Dr. Eddie Glaude Jr., a Princeton Professor said it best talking about what Progressives and millennials are fighting for and whether it is plausible. He said the following.

I think part of what’s happening is that the traditional spectrum of our politics has changed. Often times the categories, Progressive, Conservative, Centrist might not actually map on to what’s happening on the ground. It’s much more complicated, much more fluid.

I think the idea of expanding the pie and dividing the pie. … Most Progressives are thinking that the expansion of the pie involves the top one percent, the top one-tenth percent, taking all of the expansion. We have to address fundamentally that the economy is not working for everyday ordinary folk in a way that it should.

Markets don’t determine what we value. The markets reflect what we value. And it is not about rejecting capitalism as such.
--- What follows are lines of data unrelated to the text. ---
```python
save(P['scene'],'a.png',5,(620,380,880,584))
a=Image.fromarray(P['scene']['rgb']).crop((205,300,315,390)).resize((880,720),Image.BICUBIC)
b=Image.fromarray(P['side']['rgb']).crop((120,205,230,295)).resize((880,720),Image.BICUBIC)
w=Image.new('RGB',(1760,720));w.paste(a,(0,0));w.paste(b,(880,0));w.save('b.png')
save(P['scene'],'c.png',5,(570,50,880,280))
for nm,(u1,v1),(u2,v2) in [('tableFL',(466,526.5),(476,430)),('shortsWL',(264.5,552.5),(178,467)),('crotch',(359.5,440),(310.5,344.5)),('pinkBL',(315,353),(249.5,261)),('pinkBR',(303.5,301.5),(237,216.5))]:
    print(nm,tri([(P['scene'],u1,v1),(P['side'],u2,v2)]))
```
It’s about building a society that reflects the value of every everyday ordinary people in our society. And I think that argument has to be had.”

The age of Reagan is collapsing,” Glaude said. “What will take its place? That is the question we are grappling with.

What is ironic is that many who claim to be against what Reagan represented do not realize that they are playing the game he intended them to play and that is why the pilfering is as longlasting as it is. He changed the vernacular. He made what is right and plausible seem unattainable. Real Progressives and millennials will not be played. It will do well for the Democratic Party, the current residence of Progressives, to wake up. Progressives will not remain just the left rail of a track going nowhere they want to go. They want a detour but given their current state, a derailment ain’t all that bad.